London Australian Film Festival: Backtrack Boys Review

London Australian Film Festival: Backtrack Boys Review

BackTrack Youth Works is a charitable organisation in Armidale, New South Wales, founded by CEO Bernie Shakeshaft. It deals with teenagers who are vulnerable, troubled or at risk, and sometimes in jail. It helps them get back on track – hence the name – and has an eighty-seven-percent success rate in educating and training them and finding them employment. Paws Up is one of their programmes, which involves BackTrack’s youngsters in dog training. Others include work on farms. Previously, Shakeshaft had worked as a tracker in the Northern Territory, and since then dogs have been integral to his work at BackTrack. Over a thousand youngsters have been helped by the organisation over the last ten years and the local crime rate has halved in that time.
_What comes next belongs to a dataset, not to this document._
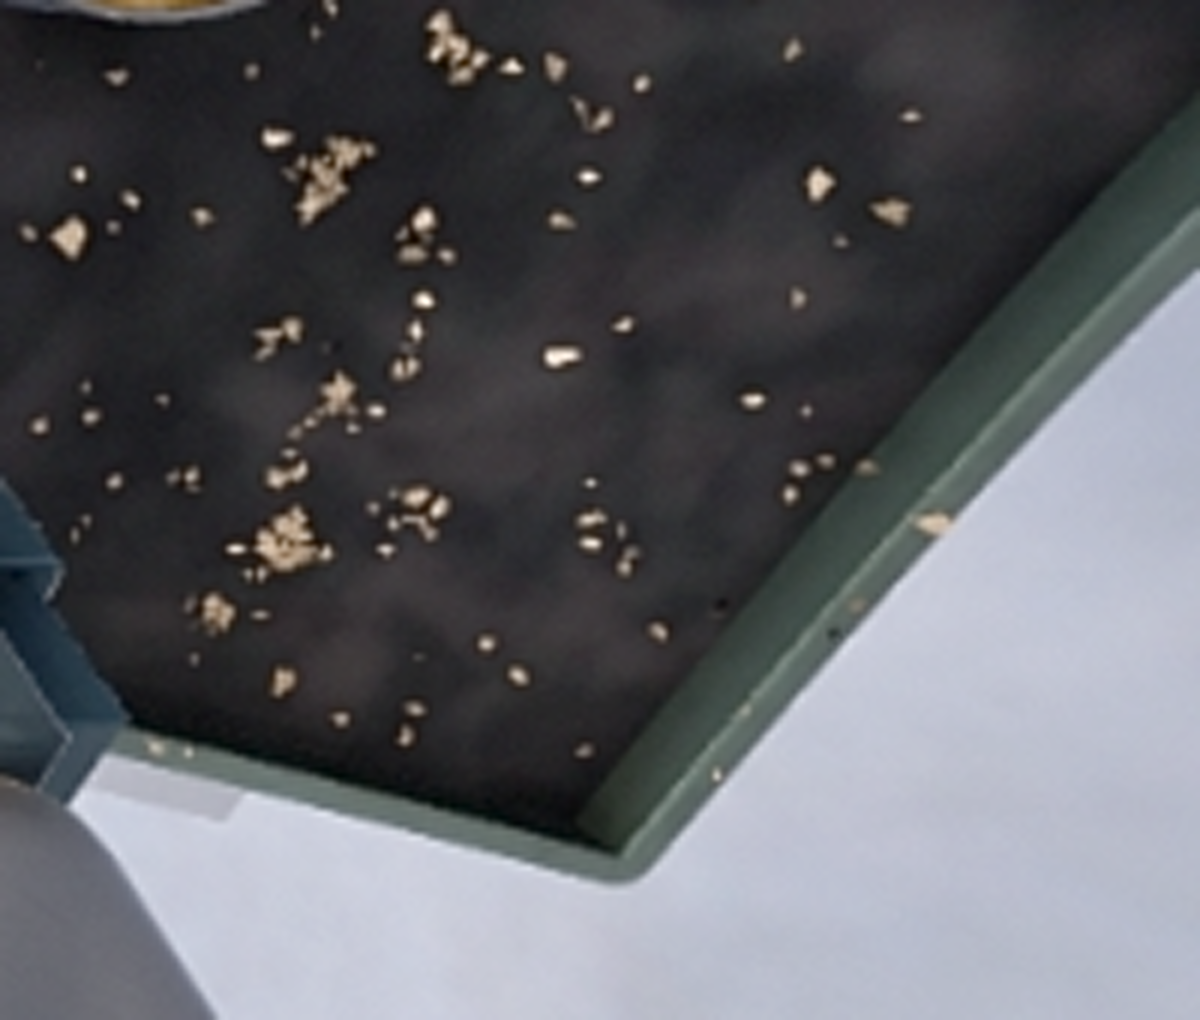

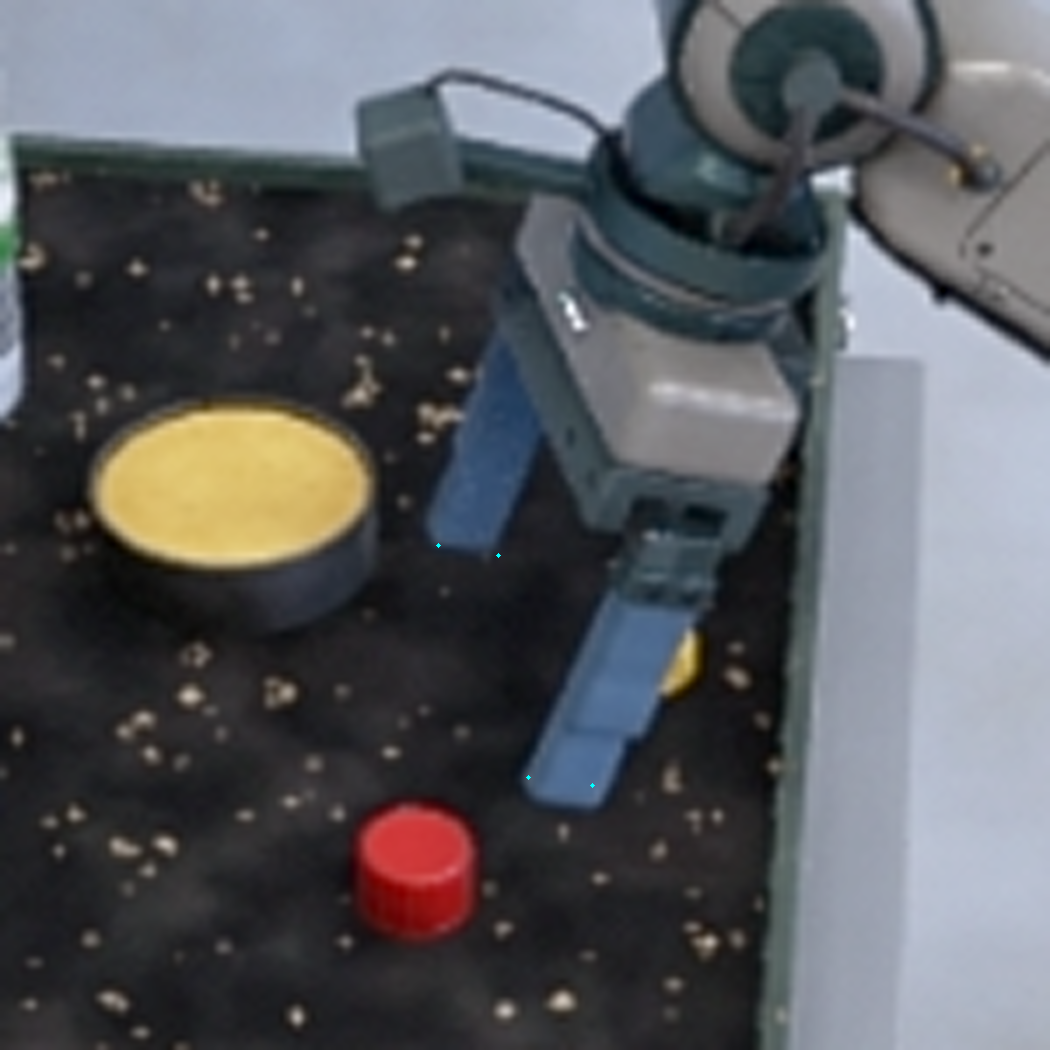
Backtrack Boys, a documentary by Catherine Scott shot over two years, follows three young men: Zach, Tyson and Russell. The last-named, known as Rusty, is all of 12-years-old when he arrives at BackTrack, in a cowboy hat, smoking and swearing. Tyson’s family background featured drug addiction and alcoholism. Zach, the eldest of the three, came from Alice Springs originally and now acts as a mentor to the younger boys in the programmes. All three of them have been in trouble with the law, and court appearances are dotted through the course of the film. Scott does include interviews to camera, but for much of the film, she – acting as her own cinematographer – shoots fly-on-the-wall style, with no commentary other than occasional captions. So we watch as the three boys arrive, and their defensiveness slowly disappears as they become involved in the training of the dogs for jumping competitions. The work with the dogs is a metaphor for BackTrack’s work with the boys: encouraging them to make the jump, helping them over if they need it.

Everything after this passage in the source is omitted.